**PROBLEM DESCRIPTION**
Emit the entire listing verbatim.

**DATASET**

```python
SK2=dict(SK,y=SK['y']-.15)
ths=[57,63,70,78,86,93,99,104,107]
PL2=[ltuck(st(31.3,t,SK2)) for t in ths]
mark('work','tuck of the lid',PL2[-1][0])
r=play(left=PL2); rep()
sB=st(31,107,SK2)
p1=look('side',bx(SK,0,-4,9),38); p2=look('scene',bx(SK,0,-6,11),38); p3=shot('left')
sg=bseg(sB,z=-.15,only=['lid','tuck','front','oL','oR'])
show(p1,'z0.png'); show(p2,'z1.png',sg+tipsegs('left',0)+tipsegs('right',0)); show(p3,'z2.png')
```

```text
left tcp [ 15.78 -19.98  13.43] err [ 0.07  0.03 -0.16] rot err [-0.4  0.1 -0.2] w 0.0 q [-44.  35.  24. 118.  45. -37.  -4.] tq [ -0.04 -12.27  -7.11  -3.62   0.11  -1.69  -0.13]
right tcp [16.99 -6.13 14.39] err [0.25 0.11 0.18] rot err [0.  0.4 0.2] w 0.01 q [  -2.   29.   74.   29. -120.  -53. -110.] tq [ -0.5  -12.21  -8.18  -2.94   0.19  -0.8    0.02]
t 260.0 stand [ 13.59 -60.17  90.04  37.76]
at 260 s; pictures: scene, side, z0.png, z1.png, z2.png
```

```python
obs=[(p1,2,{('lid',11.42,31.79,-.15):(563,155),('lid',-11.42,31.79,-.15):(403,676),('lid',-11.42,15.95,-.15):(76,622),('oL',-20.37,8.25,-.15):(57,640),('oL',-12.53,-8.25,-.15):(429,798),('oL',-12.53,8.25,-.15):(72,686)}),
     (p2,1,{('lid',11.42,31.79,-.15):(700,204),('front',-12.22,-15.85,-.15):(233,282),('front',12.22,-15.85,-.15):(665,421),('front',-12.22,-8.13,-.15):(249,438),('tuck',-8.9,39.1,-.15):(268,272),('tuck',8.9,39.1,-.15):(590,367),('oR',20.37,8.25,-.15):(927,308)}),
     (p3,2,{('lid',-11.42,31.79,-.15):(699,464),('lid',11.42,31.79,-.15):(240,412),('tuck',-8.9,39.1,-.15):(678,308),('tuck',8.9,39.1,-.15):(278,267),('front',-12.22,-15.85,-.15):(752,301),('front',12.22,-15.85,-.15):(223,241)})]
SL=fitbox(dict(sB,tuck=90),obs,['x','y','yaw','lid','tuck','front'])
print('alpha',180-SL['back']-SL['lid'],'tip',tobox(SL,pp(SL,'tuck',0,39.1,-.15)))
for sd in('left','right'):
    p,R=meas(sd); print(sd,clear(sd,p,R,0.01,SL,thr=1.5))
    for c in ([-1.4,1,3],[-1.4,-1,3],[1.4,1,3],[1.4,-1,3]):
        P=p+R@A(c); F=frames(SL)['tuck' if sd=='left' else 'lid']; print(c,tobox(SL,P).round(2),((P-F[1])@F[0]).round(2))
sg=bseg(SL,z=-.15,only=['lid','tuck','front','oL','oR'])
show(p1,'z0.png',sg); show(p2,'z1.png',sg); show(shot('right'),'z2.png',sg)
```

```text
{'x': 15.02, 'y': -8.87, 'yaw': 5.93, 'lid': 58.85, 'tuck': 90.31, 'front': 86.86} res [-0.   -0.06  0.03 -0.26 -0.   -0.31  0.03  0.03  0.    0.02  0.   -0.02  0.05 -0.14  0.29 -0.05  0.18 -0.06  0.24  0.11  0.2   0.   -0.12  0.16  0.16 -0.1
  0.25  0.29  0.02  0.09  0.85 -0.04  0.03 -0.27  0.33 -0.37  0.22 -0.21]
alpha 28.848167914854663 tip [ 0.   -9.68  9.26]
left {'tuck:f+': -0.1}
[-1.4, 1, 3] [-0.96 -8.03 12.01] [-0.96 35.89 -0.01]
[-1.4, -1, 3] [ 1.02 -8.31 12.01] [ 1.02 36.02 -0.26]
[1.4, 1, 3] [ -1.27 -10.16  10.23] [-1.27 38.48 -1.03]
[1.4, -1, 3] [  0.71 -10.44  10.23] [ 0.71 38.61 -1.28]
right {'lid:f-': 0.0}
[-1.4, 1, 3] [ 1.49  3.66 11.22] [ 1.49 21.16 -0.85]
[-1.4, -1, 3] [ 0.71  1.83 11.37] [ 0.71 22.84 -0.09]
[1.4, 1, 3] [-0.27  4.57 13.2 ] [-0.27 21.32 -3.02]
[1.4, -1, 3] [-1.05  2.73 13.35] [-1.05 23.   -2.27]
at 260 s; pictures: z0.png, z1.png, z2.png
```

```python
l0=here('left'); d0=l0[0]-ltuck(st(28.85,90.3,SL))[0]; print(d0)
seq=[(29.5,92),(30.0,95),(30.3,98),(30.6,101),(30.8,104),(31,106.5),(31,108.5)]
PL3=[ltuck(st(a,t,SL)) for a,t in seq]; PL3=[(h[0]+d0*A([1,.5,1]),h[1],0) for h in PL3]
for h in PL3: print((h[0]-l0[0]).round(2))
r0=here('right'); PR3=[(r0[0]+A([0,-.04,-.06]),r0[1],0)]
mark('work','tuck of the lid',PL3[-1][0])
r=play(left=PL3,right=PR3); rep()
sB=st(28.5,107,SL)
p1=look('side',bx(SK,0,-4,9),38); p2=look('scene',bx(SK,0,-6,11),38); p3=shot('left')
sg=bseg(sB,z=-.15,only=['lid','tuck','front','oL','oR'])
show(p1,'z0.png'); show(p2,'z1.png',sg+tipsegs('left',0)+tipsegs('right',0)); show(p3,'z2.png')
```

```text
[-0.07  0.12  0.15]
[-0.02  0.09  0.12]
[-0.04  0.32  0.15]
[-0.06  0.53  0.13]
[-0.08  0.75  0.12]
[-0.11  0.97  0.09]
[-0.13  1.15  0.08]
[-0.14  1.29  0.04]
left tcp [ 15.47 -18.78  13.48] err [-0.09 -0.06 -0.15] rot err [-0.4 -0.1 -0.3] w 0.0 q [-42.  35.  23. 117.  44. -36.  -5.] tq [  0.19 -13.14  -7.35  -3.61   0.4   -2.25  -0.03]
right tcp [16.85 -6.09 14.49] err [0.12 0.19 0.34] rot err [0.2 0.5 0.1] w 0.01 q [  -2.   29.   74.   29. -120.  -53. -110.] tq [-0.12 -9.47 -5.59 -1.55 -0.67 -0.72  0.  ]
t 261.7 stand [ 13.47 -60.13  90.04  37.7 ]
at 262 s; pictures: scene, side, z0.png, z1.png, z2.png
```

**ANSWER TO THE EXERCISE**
```python
SK2=dict(SK,y=SK['y']-.15)
ths=[57,63,70,78,86,93,99,104,107]
PL2=[ltuck(st(31.3,t,SK2)) for t in ths]
mark('work','tuck of the lid',PL2[-1][0])
r=play(left=PL2); rep()
sB=st(31,107,SK2)
p1=look('side',bx(SK,0,-4,9),38); p2=look('scene',bx(SK,0,-6,11),38); p3=shot('left')
sg=bseg(sB,z=-.15,only=['lid','tuck','front','oL','oR'])
show(p1,'z0.png'); show(p2,'z1.png',sg+tipsegs('left',0)+tipsegs('right',0)); show(p3,'z2.png')
```

```text
left tcp [ 15.78 -19.98  13.43] err [ 0.07  0.03 -0.16] rot err [-0.4  0.1 -0.2] w 0.0 q [-44.  35.  24. 118.  45. -37.  -4.] tq [ -0.04 -12.27  -7.11  -3.62   0.11  -1.69  -0.13]
right tcp [16.99 -6.13 14.39] err [0.25 0.11 0.18] rot err [0.  0.4 0.2] w 0.01 q [  -2.   29.   74.   29. -120.  -53. -110.] tq [ -0.5  -12.21  -8.18  -2.94   0.19  -0.8    0.02]
t 260.0 stand [ 13.59 -60.17  90.04  37.76]
at 260 s; pictures: scene, side, z0.png, z1.png, z2.png
```

```python
obs=[(p1,2,{('lid',11.42,31.79,-.15):(563,155),('lid',-11.42,31.79,-.15):(403,676),('lid',-11.42,15.95,-.15):(76,622),('oL',-20.37,8.25,-.15):(57,640),('oL',-12.53,-8.25,-.15):(429,798),('oL',-12.53,8.25,-.15):(72,686)}),
     (p2,1,{('lid',11.42,31.79,-.15):(700,204),('front',-12.22,-15.85,-.15):(233,282),('front',12.22,-15.85,-.15):(665,421),('front',-12.22,-8.13,-.15):(249,438),('tuck',-8.9,39.1,-.15):(268,272),('tuck',8.9,39.1,-.15):(590,367),('oR',20.37,8.25,-.15):(927,308)}),
     (p3,2,{('lid',-11.42,31.79,-.15):(699,464),('lid',11.42,31.79,-.15):(240,412),('tuck',-8.9,39.1,-.15):(678,308),('tuck',8.9,39.1,-.15):(278,267),('front',-12.22,-15.85,-.15):(752,301),('front',12.22,-15.85,-.15):(223,241)})]
SL=fitbox(dict(sB,tuck=90),obs,['x','y','yaw','lid','tuck','front'])
print('alpha',180-SL['back']-SL['lid'],'tip',tobox(SL,pp(SL,'tuck',0,39.1,-.15)))
for sd in('left','right'):
    p,R=meas(sd); print(sd,clear(sd,p,R,0.01,SL,thr=1.5))
    for c in ([-1.4,1,3],[-1.4,-1,3],[1.4,1,3],[1.4,-1,3]):
        P=p+R@A(c); F=frames(SL)['tuck' if sd=='left' else 'lid']; print(c,tobox(SL,P).round(2),((P-F[1])@F[0]).round(2))
sg=bseg(SL,z=-.15,only=['lid','tuck','front','oL','oR'])
show(p1,'z0.png',sg); show(p2,'z1.png',sg); show(shot('right'),'z2.png',sg)
```

```text
{'x': 15.02, 'y': -8.87, 'yaw': 5.93, 'lid': 58.85, 'tuck': 90.31, 'front': 86.86} res [-0.   -0.06  0.03 -0.26 -0.   -0.31  0.03  0.03  0.    0.02  0.   -0.02  0.05 -0.14  0.29 -0.05  0.18 -0.06  0.24  0.11  0.2   0.   -0.12  0.16  0.16 -0.1
  0.25  0.29  0.02  0.09  0.85 -0.04  0.03 -0.27  0.33 -0.37  0.22 -0.21]
alpha 28.848167914854663 tip [ 0.   -9.68  9.26]
left {'tuck:f+': -0.1}
[-1.4, 1, 3] [-0.96 -8.03 12.01] [-0.96 35.89 -0.01]
[-1.4, -1, 3] [ 1.02 -8.31 12.01] [ 1.02 36.02 -0.26]
[1.4, 1, 3] [ -1.27 -10.16  10.23] [-1.27 38.48 -1.03]
[1.4, -1, 3] [  0.71 -10.44  10.23] [ 0.71 38.61 -1.28]
right {'lid:f-': 0.0}
[-1.4, 1, 3] [ 1.49  3.66 11.22] [ 1.49 21.16 -0.85]
[-1.4, -1, 3] [ 0.71  1.83 11.37] [ 0.71 22.84 -0.09]
[1.4, 1, 3] [-0.27  4.57 13.2 ] [-0.27 21.32 -3.02]
[1.4, -1, 3] [-1.05  2.73 13.35] [-1.05 23.   -2.27]
at 260 s; pictures: z0.png, z1.png, z2.png
```

```python
l0=here('left'); d0=l0[0]-ltuck(st(28.85,90.3,SL))[0]; print(d0)
seq=[(29.5,92),(30.0,95),(30.3,98),(30.6,101),(30.8,104),(31,106.5),(31,108.5)]
PL3=[ltuck(st(a,t,SL)) for a,t in seq]; PL3=[(h[0]+d0*A([1,.5,1]),h[1],0) for h in PL3]
for h in PL3: print((h[0]-l0[0]).round(2))
r0=here('right'); PR3=[(r0[0]+A([0,-.04,-.06]),r0[1],0)]
mark('work','tuck of the lid',PL3[-1][0])
r=play(left=PL3,right=PR3); rep()
sB=st(28.5,107,SL)
p1=look('side',bx(SK,0,-4,9),38); p2=look('scene',bx(SK,0,-6,11),38); p3=shot('left')
sg=bseg(sB,z=-.15,only=['lid','tuck','front','oL','oR'])
show(p1,'z0.png'); show(p2,'z1.png',sg+tipsegs('left',0)+tipsegs('right',0)); show(p3,'z2.png')
```

```text
[-0.07  0.12  0.15]
[-0.02  0.09  0.12]
[-0.04  0.32  0.15]
[-0.06  0.53  0.13]
[-0.08  0.75  0.12]
[-0.11  0.97  0.09]
[-0.13  1.15  0.08]
[-0.14  1.29  0.04]
left tcp [ 15.47 -18.78  13.48] err [-0.09 -0.06 -0.15] rot err [-0.4 -0.1 -0.3] w 0.0 q [-42.  35.  23. 117.  44. -36.  -5.] tq [  0.19 -13.14  -7.35  -3.61   0.4   -2.25  -0.03]
right tcp [16.85 -6.09 14.49] err [0.12 0.19 0.34] rot err [0.2 0.5 0.1] w 0.01 q [  -2.   29.   74.   29. -120.  -53. -110.] tq [-0.12 -9.47 -5.59 -1.55 -0.67 -0.72  0.  ]
t 261.7 stand [ 13.47 -60.13  90.04  37.7 ]
at 262 s; pictures: scene, side, z0.png, z1.png, z2.png
```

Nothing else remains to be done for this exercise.